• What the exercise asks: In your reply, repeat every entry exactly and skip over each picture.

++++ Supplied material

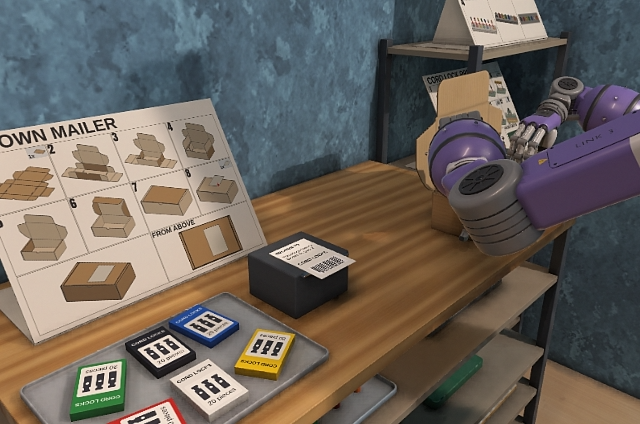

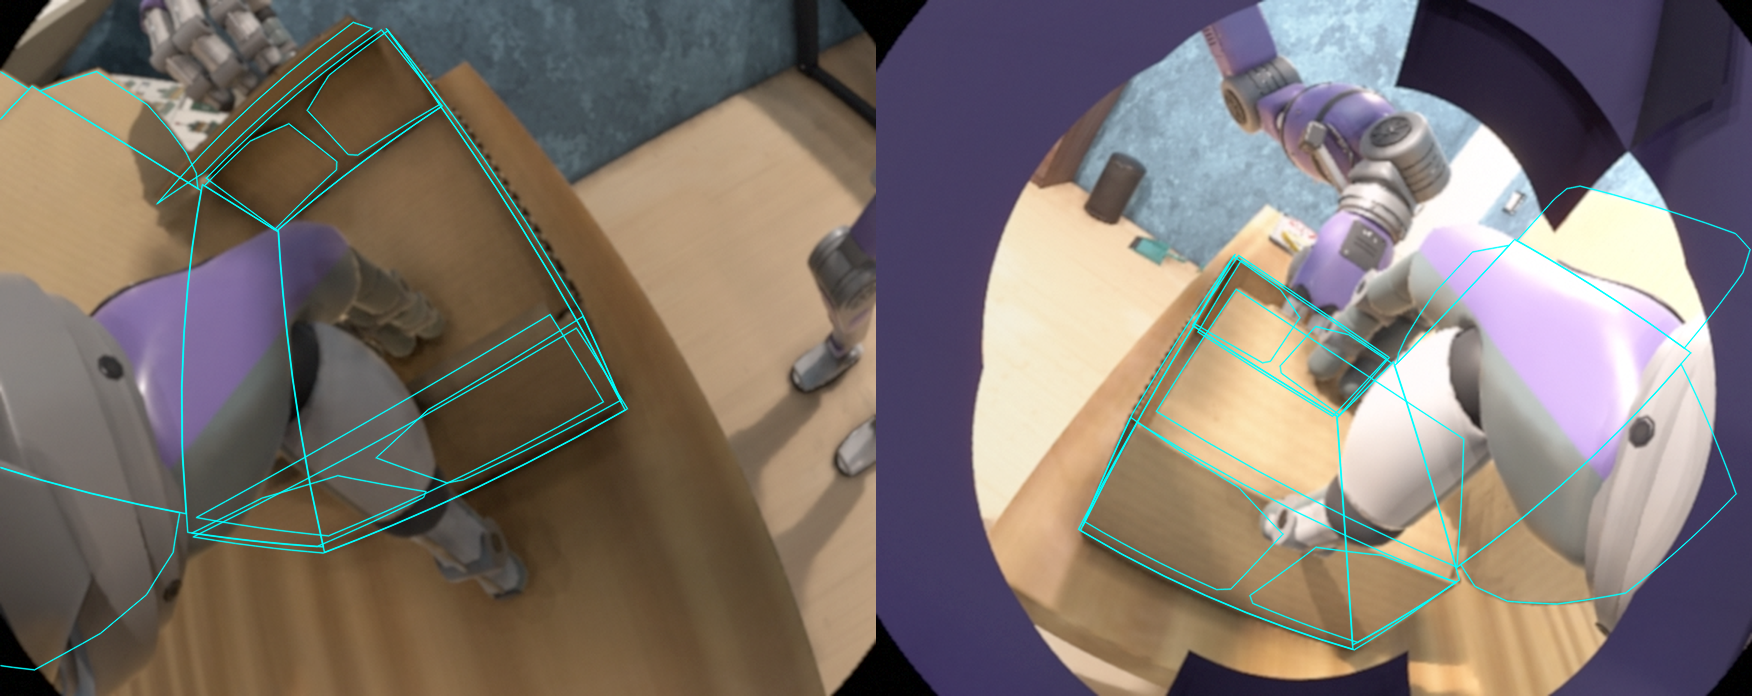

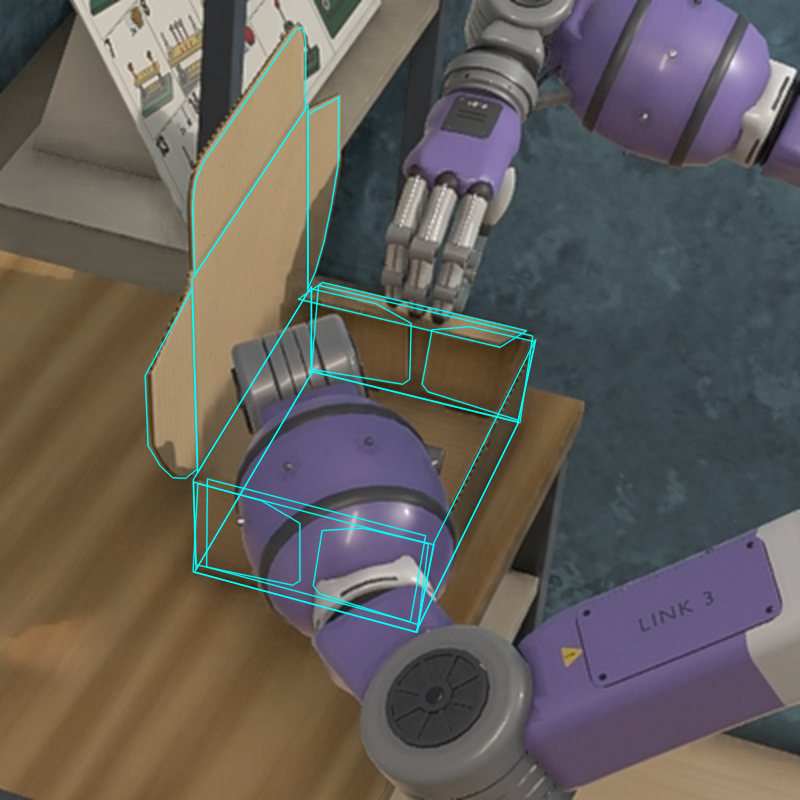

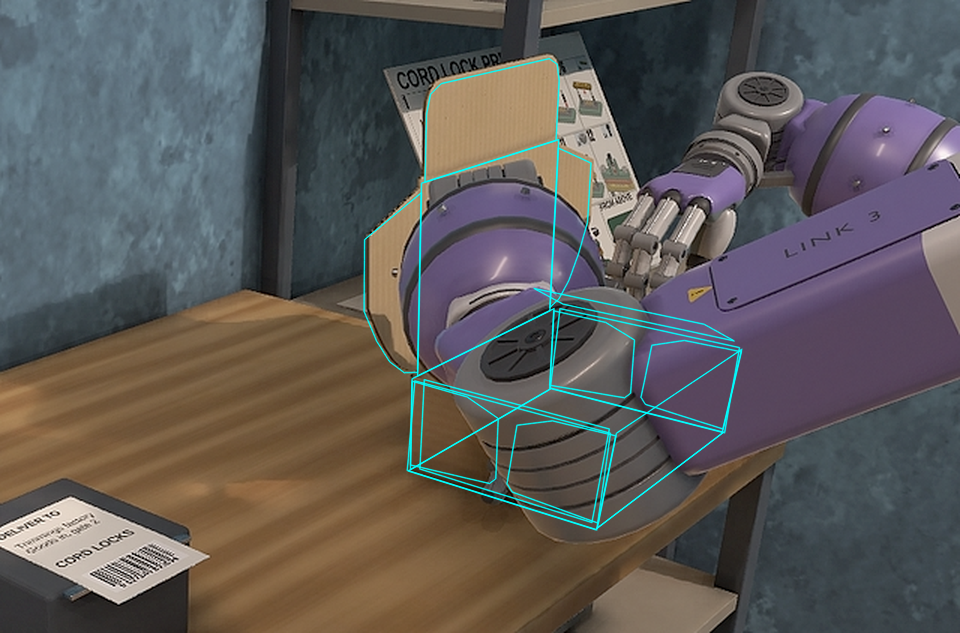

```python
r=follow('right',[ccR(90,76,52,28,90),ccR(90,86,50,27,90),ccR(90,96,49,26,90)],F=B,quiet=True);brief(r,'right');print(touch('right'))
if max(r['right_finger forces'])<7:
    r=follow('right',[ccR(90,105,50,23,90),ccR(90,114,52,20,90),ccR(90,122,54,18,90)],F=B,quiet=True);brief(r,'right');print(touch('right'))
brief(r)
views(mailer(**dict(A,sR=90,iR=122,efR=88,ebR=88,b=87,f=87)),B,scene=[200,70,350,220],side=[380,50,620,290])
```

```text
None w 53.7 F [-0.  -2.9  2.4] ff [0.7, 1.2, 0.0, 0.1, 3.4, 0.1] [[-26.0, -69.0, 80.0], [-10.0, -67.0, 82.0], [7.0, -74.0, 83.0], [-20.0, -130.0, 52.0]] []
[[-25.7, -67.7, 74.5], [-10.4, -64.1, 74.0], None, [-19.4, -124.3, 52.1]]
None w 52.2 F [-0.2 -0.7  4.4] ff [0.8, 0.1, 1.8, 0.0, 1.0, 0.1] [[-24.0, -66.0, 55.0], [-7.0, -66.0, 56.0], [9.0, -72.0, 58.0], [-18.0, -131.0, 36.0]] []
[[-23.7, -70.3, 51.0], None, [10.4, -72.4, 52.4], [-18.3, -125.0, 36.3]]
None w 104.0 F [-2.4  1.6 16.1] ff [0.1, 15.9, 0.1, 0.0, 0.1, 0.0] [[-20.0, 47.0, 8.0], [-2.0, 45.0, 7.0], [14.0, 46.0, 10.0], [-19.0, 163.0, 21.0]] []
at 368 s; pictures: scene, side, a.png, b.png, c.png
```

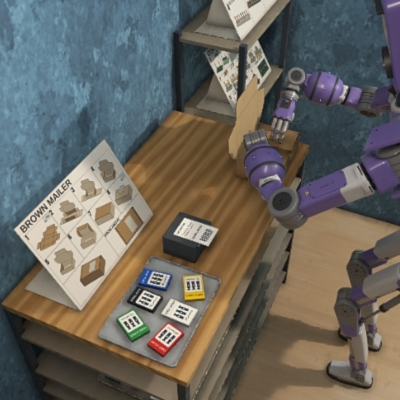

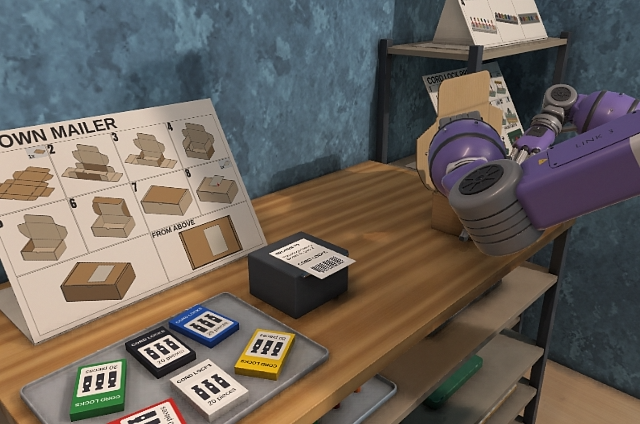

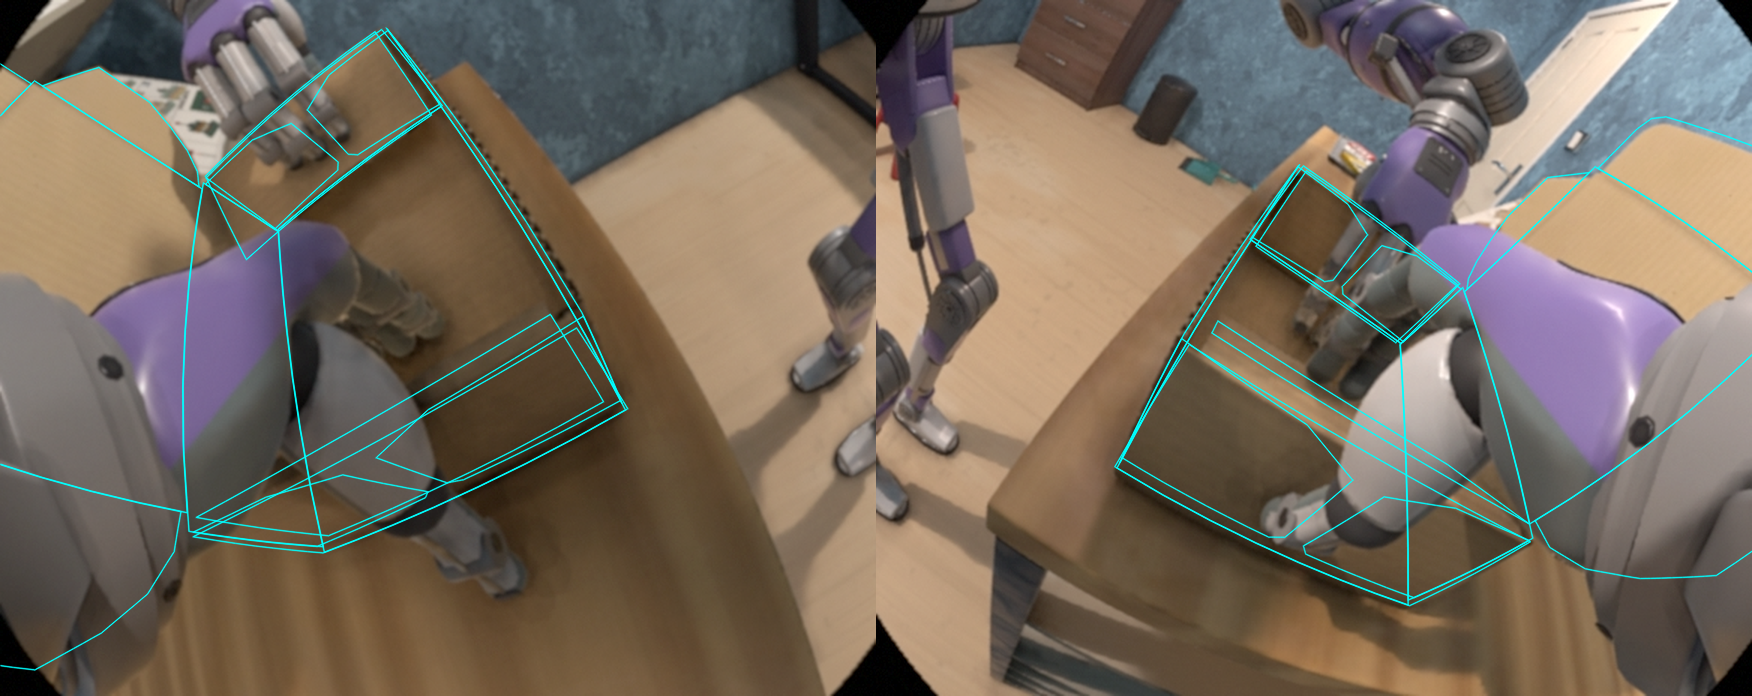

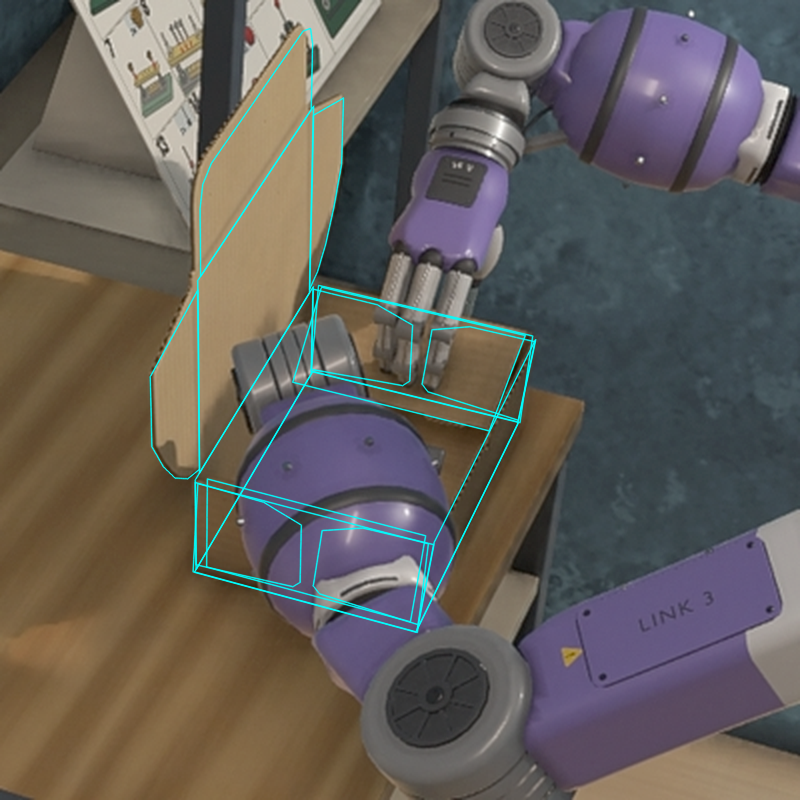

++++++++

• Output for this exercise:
```python
r=follow('right',[ccR(90,76,52,28,90),ccR(90,86,50,27,90),ccR(90,96,49,26,90)],F=B,quiet=True);brief(r,'right');print(touch('right'))
if max(r['right_finger forces'])<7:
    r=follow('right',[ccR(90,105,50,23,90),ccR(90,114,52,20,90),ccR(90,122,54,18,90)],F=B,quiet=True);brief(r,'right');print(touch('right'))
brief(r)
views(mailer(**dict(A,sR=90,iR=122,efR=88,ebR=88,b=87,f=87)),B,scene=[200,70,350,220],side=[380,50,620,290])
```

```text
None w 53.7 F [-0.  -2.9  2.4] ff [0.7, 1.2, 0.0, 0.1, 3.4, 0.1] [[-26.0, -69.0, 80.0], [-10.0, -67.0, 82.0], [7.0, -74.0, 83.0], [-20.0, -130.0, 52.0]] []
[[-25.7, -67.7, 74.5], [-10.4, -64.1, 74.0], None, [-19.4, -124.3, 52.1]]
None w 52.2 F [-0.2 -0.7  4.4] ff [0.8, 0.1, 1.8, 0.0, 1.0, 0.1] [[-24.0, -66.0, 55.0], [-7.0, -66.0, 56.0], [9.0, -72.0, 58.0], [-18.0, -131.0, 36.0]] []
[[-23.7, -70.3, 51.0], None, [10.4, -72.4, 52.4], [-18.3, -125.0, 36.3]]
None w 104.0 F [-2.4  1.6 16.1] ff [0.1, 15.9, 0.1, 0.0, 0.1, 0.0] [[-20.0, 47.0, 8.0], [-2.0, 45.0, 7.0], [14.0, 46.0, 10.0], [-19.0, 163.0, 21.0]] []
at 368 s; pictures: scene, side, a.png, b.png, c.png
```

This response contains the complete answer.